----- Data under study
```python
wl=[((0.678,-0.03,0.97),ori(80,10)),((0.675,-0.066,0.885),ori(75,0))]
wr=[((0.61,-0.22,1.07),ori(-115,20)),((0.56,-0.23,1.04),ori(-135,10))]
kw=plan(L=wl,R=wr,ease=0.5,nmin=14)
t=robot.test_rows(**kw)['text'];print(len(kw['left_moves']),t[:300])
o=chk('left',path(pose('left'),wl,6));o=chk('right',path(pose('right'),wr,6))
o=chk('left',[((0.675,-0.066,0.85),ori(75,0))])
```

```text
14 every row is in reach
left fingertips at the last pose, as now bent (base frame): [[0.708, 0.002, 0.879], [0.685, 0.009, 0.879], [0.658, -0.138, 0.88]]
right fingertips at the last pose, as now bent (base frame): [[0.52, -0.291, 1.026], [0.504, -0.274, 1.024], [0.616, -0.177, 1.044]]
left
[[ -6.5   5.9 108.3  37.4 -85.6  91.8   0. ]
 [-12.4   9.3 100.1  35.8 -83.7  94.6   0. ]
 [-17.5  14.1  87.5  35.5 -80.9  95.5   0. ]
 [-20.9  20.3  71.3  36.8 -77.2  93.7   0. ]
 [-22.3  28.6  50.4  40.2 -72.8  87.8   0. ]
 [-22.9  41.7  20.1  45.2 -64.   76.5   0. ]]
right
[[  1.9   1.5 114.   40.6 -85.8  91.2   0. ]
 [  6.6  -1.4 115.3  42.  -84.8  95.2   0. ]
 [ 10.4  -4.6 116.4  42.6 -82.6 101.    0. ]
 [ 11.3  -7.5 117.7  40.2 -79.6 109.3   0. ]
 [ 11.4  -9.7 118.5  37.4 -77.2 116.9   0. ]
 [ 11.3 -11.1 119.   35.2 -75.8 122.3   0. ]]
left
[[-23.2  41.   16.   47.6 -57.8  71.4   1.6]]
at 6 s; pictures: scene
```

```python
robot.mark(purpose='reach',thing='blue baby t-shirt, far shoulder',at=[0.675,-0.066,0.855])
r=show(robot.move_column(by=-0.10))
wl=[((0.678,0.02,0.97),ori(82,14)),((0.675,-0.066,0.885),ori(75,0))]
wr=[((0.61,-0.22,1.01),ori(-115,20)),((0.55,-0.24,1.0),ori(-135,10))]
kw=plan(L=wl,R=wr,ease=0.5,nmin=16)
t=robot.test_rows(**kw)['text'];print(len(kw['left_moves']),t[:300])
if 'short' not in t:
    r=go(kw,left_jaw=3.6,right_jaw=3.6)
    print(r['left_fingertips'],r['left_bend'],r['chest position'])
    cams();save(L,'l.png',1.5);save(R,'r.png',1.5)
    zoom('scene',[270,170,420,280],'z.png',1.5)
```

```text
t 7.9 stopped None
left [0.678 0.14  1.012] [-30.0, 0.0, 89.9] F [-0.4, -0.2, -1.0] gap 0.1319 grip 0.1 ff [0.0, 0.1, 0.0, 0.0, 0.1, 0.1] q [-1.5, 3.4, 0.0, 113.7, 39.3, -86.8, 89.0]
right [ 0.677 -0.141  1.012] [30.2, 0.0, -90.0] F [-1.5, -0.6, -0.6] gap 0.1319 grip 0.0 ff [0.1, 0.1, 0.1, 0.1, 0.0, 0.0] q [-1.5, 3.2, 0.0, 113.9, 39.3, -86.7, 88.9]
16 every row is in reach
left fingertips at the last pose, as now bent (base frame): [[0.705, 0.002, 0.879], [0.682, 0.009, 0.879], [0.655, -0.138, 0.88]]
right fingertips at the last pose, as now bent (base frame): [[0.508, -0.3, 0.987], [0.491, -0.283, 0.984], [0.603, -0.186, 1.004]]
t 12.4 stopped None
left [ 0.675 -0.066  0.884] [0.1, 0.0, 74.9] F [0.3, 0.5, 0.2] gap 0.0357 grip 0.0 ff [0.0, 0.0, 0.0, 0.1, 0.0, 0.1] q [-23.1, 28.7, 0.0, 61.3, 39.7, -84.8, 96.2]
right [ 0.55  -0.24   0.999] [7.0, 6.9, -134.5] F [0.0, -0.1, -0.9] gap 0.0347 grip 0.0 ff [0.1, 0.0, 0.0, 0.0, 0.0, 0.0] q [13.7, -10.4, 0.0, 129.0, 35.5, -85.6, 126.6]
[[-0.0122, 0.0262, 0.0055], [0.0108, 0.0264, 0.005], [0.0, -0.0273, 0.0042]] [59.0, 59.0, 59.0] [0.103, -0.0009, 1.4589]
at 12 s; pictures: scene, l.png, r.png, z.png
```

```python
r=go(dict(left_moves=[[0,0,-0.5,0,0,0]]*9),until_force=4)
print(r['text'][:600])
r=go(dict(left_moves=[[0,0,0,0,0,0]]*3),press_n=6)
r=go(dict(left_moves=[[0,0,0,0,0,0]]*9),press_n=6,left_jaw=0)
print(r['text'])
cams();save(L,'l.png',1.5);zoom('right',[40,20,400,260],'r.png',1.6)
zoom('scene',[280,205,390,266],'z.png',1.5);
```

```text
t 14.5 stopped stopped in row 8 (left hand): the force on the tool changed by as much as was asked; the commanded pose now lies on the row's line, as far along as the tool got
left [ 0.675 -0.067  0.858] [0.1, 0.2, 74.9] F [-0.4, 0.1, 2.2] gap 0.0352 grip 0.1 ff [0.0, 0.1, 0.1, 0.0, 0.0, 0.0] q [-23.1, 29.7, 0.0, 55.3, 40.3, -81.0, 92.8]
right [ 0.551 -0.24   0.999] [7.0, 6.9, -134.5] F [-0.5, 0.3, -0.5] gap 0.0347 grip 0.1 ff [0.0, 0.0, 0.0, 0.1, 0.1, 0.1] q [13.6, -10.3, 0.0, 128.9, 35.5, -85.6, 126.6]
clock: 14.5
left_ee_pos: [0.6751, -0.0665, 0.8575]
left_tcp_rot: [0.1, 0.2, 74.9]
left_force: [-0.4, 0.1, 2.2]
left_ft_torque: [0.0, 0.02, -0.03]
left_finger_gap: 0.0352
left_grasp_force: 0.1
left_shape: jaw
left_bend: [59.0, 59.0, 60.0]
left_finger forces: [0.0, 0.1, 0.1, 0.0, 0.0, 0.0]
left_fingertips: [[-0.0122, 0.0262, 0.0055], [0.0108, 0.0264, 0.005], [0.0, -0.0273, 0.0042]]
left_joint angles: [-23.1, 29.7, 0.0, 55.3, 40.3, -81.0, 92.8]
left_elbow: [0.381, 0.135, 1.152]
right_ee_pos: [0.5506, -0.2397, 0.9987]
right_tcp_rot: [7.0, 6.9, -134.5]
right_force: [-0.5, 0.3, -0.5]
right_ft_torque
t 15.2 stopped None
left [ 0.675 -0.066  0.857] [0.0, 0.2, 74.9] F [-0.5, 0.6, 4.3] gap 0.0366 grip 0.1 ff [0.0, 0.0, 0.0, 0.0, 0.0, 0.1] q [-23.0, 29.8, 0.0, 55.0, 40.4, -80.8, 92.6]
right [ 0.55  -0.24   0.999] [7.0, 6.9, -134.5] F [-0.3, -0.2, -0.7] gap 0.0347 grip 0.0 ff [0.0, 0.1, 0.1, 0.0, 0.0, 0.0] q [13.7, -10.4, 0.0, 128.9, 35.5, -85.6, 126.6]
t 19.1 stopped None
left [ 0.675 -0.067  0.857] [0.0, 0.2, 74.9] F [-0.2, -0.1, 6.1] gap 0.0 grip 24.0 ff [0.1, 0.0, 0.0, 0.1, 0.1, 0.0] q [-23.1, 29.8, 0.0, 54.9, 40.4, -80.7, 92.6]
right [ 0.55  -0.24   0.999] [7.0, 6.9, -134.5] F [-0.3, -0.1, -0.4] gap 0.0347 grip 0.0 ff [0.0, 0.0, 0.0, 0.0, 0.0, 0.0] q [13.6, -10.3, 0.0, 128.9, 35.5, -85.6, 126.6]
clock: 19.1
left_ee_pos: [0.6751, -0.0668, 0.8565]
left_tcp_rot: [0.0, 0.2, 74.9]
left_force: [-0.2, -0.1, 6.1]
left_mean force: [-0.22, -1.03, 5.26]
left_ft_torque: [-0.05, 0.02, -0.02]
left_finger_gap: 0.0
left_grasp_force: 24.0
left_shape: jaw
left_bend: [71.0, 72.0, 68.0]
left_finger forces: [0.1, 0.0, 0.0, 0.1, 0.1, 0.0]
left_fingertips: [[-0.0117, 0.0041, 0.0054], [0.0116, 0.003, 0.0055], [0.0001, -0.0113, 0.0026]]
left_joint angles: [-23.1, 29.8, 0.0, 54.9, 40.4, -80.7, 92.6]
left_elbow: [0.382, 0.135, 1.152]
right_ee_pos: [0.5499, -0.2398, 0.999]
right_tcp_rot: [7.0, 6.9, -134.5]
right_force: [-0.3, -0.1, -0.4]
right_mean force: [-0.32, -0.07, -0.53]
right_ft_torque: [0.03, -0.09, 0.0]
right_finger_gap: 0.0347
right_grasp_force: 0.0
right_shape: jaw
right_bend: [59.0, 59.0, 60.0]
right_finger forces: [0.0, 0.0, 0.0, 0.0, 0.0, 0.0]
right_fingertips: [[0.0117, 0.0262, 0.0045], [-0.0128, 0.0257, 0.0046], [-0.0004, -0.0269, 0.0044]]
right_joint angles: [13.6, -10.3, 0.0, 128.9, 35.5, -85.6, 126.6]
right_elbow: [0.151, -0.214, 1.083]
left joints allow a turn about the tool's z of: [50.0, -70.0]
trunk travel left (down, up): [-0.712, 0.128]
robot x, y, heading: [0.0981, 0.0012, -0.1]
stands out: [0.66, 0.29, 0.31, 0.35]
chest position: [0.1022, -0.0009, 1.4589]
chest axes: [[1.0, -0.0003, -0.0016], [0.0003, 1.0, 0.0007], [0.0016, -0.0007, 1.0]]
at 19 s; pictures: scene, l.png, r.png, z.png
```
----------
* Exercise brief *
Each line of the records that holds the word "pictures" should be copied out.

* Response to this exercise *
at 6 s; pictures: scene
at 12 s; pictures: scene, l.png, r.png, z.png
at 19 s; pictures: scene, l.png, r.png, z.png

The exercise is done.